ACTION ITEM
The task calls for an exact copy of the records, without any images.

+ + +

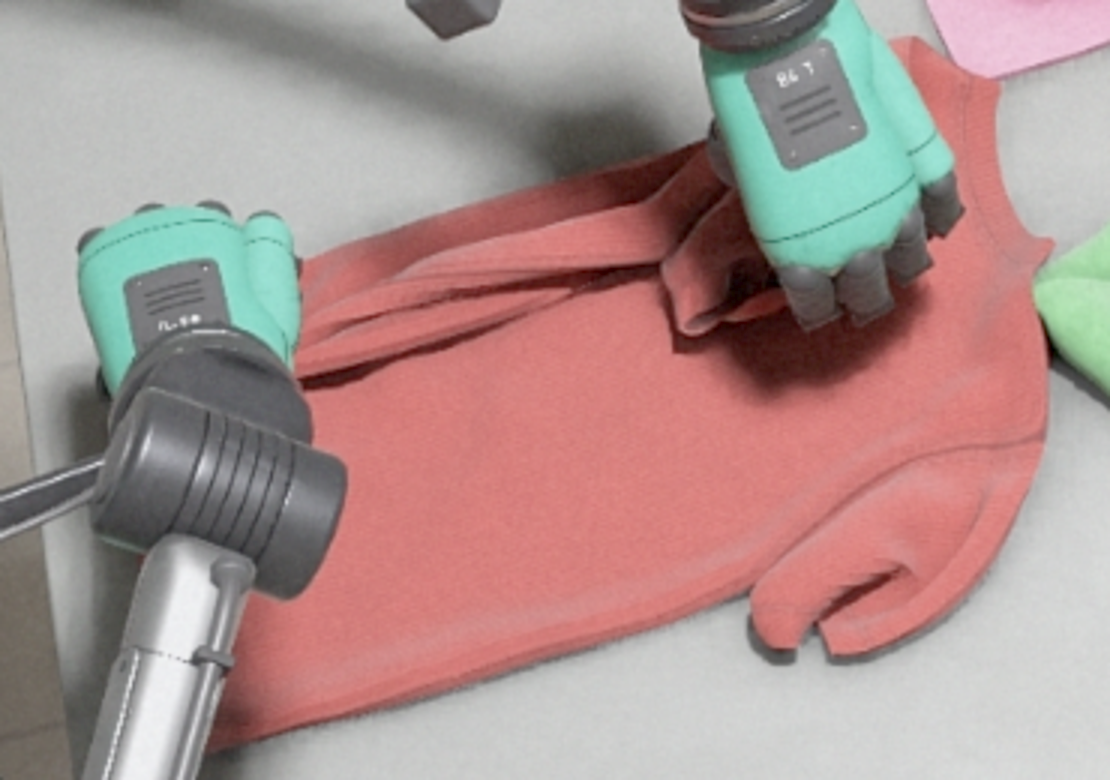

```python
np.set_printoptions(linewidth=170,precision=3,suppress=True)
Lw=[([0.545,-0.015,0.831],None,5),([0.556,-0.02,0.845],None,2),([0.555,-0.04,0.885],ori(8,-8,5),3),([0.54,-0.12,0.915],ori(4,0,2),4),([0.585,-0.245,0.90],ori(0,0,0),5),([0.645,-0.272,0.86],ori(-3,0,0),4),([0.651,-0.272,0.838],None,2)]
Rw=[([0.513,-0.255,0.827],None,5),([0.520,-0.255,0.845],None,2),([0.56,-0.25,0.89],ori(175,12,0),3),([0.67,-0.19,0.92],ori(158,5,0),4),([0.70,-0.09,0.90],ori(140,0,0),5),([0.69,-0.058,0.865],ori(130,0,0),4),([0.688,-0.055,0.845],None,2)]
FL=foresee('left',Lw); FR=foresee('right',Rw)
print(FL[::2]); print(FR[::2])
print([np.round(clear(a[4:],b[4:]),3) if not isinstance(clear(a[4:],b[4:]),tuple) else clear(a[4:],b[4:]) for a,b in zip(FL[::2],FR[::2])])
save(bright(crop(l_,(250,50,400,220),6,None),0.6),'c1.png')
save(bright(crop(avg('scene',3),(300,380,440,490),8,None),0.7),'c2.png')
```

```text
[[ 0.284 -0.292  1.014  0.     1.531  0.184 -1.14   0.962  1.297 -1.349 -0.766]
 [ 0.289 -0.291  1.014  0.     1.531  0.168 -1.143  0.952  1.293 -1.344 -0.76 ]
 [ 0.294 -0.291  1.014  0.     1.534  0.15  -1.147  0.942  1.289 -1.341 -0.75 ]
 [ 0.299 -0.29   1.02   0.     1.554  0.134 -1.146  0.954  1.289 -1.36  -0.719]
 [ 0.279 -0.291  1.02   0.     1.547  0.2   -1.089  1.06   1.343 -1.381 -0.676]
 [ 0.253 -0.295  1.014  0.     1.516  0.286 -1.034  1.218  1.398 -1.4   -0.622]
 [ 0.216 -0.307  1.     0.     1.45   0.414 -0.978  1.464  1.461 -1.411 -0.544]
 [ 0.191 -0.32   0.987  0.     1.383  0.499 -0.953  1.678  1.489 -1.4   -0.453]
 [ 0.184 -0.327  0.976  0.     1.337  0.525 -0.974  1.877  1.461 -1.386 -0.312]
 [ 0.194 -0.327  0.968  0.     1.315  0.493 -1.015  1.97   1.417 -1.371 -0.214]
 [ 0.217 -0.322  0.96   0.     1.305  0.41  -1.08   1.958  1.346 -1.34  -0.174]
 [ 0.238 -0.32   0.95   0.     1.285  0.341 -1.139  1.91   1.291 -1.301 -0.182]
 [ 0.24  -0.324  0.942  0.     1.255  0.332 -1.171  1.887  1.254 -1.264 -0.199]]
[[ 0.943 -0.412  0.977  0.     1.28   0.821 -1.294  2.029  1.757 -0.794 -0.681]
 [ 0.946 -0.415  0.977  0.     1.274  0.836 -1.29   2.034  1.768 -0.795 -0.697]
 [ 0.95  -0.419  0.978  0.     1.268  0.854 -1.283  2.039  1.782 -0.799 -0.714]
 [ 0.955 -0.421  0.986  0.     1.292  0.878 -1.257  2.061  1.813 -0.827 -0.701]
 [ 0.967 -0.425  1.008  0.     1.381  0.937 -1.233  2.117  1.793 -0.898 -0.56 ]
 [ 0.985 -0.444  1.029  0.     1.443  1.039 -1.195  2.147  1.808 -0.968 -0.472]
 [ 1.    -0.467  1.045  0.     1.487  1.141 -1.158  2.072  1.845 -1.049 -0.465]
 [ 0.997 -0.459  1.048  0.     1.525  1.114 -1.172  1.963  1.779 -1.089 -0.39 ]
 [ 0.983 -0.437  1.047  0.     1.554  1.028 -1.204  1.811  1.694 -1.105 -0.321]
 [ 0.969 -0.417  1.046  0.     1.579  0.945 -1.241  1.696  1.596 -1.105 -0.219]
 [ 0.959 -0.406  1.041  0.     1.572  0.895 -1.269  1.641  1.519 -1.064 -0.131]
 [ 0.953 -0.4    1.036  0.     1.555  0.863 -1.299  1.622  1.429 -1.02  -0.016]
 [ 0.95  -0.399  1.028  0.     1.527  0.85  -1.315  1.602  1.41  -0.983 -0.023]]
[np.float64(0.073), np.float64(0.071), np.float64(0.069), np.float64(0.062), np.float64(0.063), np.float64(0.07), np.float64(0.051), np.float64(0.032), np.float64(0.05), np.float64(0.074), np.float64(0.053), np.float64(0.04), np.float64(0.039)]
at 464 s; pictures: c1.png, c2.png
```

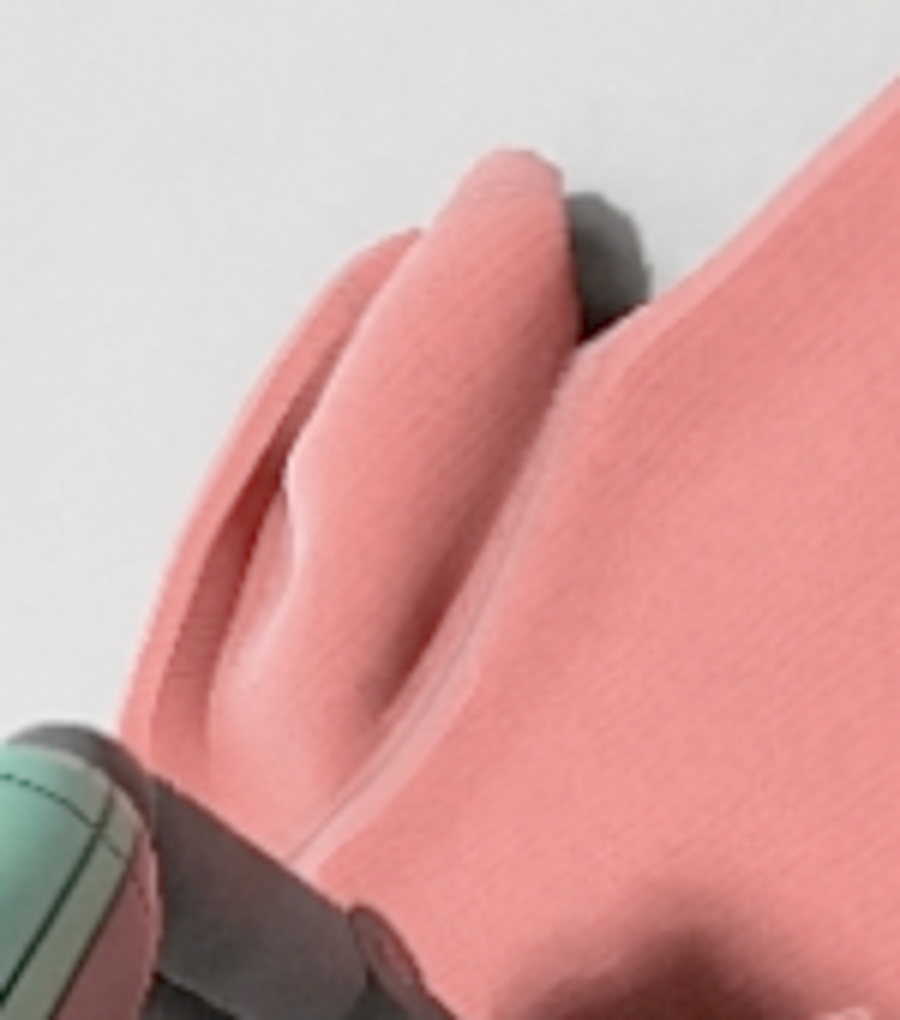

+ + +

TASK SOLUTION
```python
np.set_printoptions(linewidth=170,precision=3,suppress=True)
Lw=[([0.545,-0.015,0.831],None,5),([0.556,-0.02,0.845],None,2),([0.555,-0.04,0.885],ori(8,-8,5),3),([0.54,-0.12,0.915],ori(4,0,2),4),([0.585,-0.245,0.90],ori(0,0,0),5),([0.645,-0.272,0.86],ori(-3,0,0),4),([0.651,-0.272,0.838],None,2)]
Rw=[([0.513,-0.255,0.827],None,5),([0.520,-0.255,0.845],None,2),([0.56,-0.25,0.89],ori(175,12,0),3),([0.67,-0.19,0.92],ori(158,5,0),4),([0.70,-0.09,0.90],ori(140,0,0),5),([0.69,-0.058,0.865],ori(130,0,0),4),([0.688,-0.055,0.845],None,2)]
FL=foresee('left',Lw); FR=foresee('right',Rw)
print(FL[::2]); print(FR[::2])
print([np.round(clear(a[4:],b[4:]),3) if not isinstance(clear(a[4:],b[4:]),tuple) else clear(a[4:],b[4:]) for a,b in zip(FL[::2],FR[::2])])
save(bright(crop(l_,(250,50,400,220),6,None),0.6),'c1.png')
save(bright(crop(avg('scene',3),(300,380,440,490),8,None),0.7),'c2.png')
```

```text
[[ 0.284 -0.292  1.014  0.     1.531  0.184 -1.14   0.962  1.297 -1.349 -0.766]
 [ 0.289 -0.291  1.014  0.     1.531  0.168 -1.143  0.952  1.293 -1.344 -0.76 ]
 [ 0.294 -0.291  1.014  0.     1.534  0.15  -1.147  0.942  1.289 -1.341 -0.75 ]
 [ 0.299 -0.29   1.02   0.     1.554  0.134 -1.146  0.954  1.289 -1.36  -0.719]
 [ 0.279 -0.291  1.02   0.     1.547  0.2   -1.089  1.06   1.343 -1.381 -0.676]
 [ 0.253 -0.295  1.014  0.     1.516  0.286 -1.034  1.218  1.398 -1.4   -0.622]
 [ 0.216 -0.307  1.     0.     1.45   0.414 -0.978  1.464  1.461 -1.411 -0.544]
 [ 0.191 -0.32   0.987  0.     1.383  0.499 -0.953  1.678  1.489 -1.4   -0.453]
 [ 0.184 -0.327  0.976  0.     1.337  0.525 -0.974  1.877  1.461 -1.386 -0.312]
 [ 0.194 -0.327  0.968  0.     1.315  0.493 -1.015  1.97   1.417 -1.371 -0.214]
 [ 0.217 -0.322  0.96   0.     1.305  0.41  -1.08   1.958  1.346 -1.34  -0.174]
 [ 0.238 -0.32   0.95   0.     1.285  0.341 -1.139  1.91   1.291 -1.301 -0.182]
 [ 0.24  -0.324  0.942  0.     1.255  0.332 -1.171  1.887  1.254 -1.264 -0.199]]
[[ 0.943 -0.412  0.977  0.     1.28   0.821 -1.294  2.029  1.757 -0.794 -0.681]
 [ 0.946 -0.415  0.977  0.     1.274  0.836 -1.29   2.034  1.768 -0.795 -0.697]
 [ 0.95  -0.419  0.978  0.     1.268  0.854 -1.283  2.039  1.782 -0.799 -0.714]
 [ 0.955 -0.421  0.986  0.     1.292  0.878 -1.257  2.061  1.813 -0.827 -0.701]
 [ 0.967 -0.425  1.008  0.     1.381  0.937 -1.233  2.117  1.793 -0.898 -0.56 ]
 [ 0.985 -0.444  1.029  0.     1.443  1.039 -1.195  2.147  1.808 -0.968 -0.472]
 [ 1.    -0.467  1.045  0.     1.487  1.141 -1.158  2.072  1.845 -1.049 -0.465]
 [ 0.997 -0.459  1.048  0.     1.525  1.114 -1.172  1.963  1.779 -1.089 -0.39 ]
 [ 0.983 -0.437  1.047  0.     1.554  1.028 -1.204  1.811  1.694 -1.105 -0.321]
 [ 0.969 -0.417  1.046  0.     1.579  0.945 -1.241  1.696  1.596 -1.105 -0.219]
 [ 0.959 -0.406  1.041  0.     1.572  0.895 -1.269  1.641  1.519 -1.064 -0.131]
 [ 0.953 -0.4    1.036  0.     1.555  0.863 -1.299  1.622  1.429 -1.02  -0.016]
 [ 0.95  -0.399  1.028  0.     1.527  0.85  -1.315  1.602  1.41  -0.983 -0.023]]
[np.float64(0.073), np.float64(0.071), np.float64(0.069), np.float64(0.062), np.float64(0.063), np.float64(0.07), np.float64(0.051), np.float64(0.032), np.float64(0.05), np.float64(0.074), np.float64(0.053), np.float64(0.04), np.float64(0.039)]
at 464 s; pictures: c1.png, c2.png
```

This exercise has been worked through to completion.